I wanted to suggest this approach of having an explicit comparison
even before I read your mail. The fixes you suggested intend to make
idBuffer() faster. But in the use case of ANY_DIFF we are not
interested in the content IDs. We want to compare to TreeIterators
whether they currently point to the same content or not (I guess we
are only interested in content equality not in greater, lesser,...).

I see also problems in implementating this because
DirCacheIterator.compare(WorkTreeIterator) and
WorkTreeIterator.compare(DirCacheIterator) should both use an
implementation probably implemented in WorkTreeIterator  (that
implementations should be clever enough to call isModified() instead
of blindly calling idBuffer()). We could solve this by additionally
introducing a TreeIteratorComparator which implements a
compare(TreeIterator a, TreeIterator b). That compare method would be
public and the compare methods on the iterators itself would be
protected, so we enforce that the clever TreeIteratorComparator.

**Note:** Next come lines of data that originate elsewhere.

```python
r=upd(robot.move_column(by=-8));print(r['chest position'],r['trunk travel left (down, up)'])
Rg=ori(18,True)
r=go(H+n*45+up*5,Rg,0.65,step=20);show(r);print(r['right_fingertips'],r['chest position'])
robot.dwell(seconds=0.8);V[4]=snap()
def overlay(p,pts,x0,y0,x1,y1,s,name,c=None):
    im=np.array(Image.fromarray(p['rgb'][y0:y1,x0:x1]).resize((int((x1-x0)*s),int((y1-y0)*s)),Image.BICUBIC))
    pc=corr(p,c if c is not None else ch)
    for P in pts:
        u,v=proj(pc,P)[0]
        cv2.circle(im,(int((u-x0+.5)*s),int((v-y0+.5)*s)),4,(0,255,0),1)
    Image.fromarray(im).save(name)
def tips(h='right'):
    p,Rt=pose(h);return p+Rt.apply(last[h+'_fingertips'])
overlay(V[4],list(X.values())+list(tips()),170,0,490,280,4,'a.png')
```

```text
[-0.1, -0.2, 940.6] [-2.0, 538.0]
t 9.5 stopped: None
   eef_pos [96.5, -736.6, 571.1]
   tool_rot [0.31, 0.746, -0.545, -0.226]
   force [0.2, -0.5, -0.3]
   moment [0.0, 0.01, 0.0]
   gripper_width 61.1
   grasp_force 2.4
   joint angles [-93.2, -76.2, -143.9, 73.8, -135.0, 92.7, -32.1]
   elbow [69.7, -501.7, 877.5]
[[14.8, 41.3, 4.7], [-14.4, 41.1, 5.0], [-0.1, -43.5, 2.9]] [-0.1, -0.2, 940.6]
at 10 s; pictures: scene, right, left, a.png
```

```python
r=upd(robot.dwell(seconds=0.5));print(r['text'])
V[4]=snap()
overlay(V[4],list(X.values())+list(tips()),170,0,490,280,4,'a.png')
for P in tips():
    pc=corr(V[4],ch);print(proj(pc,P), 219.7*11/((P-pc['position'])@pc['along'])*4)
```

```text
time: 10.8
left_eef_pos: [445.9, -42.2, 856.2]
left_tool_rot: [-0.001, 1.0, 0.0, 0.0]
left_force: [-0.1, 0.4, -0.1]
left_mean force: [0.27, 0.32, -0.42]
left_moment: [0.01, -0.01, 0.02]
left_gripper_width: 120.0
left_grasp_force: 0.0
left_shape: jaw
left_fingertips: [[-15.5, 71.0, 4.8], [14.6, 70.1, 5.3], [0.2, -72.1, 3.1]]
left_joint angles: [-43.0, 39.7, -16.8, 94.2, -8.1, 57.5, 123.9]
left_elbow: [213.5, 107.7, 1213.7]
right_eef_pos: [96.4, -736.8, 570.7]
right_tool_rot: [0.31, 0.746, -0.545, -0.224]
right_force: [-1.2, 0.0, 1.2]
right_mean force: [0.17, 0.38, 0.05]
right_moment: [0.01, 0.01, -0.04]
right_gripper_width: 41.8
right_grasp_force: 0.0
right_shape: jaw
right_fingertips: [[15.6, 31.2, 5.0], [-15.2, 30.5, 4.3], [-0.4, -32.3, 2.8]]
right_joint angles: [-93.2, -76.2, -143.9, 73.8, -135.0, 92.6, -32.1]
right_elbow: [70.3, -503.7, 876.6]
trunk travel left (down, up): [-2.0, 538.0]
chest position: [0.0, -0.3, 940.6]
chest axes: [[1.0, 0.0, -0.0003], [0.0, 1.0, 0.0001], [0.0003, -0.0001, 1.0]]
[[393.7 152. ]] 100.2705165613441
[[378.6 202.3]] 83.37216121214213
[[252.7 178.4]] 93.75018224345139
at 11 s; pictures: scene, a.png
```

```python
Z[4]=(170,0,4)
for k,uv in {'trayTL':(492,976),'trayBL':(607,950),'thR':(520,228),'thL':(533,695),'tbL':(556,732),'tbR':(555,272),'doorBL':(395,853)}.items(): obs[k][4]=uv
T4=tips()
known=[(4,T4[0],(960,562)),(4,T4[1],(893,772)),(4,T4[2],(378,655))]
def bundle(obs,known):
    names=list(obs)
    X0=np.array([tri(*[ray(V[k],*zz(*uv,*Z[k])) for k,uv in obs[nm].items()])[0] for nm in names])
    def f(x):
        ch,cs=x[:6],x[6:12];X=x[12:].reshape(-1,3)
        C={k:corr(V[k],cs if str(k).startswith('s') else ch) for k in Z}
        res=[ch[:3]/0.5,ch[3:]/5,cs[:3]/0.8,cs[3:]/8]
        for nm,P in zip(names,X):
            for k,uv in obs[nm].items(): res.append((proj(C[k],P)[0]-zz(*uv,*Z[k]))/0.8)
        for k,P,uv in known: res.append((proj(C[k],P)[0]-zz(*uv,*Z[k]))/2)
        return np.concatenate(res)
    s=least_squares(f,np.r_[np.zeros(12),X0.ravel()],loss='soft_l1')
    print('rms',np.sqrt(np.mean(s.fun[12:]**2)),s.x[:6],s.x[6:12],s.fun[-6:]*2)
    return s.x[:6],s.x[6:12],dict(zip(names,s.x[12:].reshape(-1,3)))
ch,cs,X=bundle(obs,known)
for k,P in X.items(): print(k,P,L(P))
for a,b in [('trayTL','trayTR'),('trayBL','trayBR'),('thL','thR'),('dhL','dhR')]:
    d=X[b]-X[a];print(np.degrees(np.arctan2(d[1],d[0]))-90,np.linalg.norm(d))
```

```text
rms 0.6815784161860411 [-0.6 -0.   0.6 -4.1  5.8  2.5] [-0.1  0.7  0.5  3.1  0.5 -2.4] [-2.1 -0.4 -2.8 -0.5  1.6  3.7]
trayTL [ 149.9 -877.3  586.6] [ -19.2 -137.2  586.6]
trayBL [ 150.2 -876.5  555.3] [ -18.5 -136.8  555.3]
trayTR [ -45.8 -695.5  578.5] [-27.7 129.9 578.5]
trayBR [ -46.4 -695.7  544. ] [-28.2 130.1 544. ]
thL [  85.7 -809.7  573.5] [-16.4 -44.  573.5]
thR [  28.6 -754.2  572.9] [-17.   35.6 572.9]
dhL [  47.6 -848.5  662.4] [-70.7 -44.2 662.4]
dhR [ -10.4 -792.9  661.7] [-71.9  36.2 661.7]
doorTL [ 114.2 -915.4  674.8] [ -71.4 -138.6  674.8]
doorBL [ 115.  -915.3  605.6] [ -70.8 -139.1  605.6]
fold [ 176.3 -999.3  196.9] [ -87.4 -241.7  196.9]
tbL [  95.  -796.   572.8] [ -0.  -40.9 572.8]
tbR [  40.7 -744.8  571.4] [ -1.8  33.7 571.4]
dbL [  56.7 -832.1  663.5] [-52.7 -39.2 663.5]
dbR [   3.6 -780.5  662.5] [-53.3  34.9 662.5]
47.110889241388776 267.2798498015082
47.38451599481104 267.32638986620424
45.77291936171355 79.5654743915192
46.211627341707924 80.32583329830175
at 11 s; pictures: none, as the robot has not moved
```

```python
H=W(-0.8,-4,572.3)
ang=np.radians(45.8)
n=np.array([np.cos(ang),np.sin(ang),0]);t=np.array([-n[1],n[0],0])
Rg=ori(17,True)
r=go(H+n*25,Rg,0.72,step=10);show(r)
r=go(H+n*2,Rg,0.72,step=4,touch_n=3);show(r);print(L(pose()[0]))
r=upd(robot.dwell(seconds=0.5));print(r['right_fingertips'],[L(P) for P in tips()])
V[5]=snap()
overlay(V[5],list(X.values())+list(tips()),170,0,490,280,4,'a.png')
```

TeeIteratorComparator would delegate to the compare method of either
"a" or "b" depending on the types of "a" and "b". The knowledge which
comparison is better is completely hidding in the
TeeIteratorComparator and the Iteratores themselfes don't have to
care. E.g. He would take care to call the WorkingTreeIterators compare
method (which would use isModified()) if he see's thath one of the
iterators is a WorkingTreeIterator.

> AbstractTreeIterator that TreeWalk can use, so that instead of
> idEqual(int,int) we have entryEqual(int, int) that delegates down into
> that compare routine.  Then WorkingTreeIterator and DirCacheIterator
> can override the compare routine to try and special case a compare of
> those two iterator types, relying on isModified() instead of
> idBuffer().  This does get ugly implementation wise, as both iterator
> types need to override the method with identical delegation to a
> common compare routine.  If we ever grew additional iterator types,
> the permutations spread out through the various implementations quite
> quickly, making for a very bug-prone system.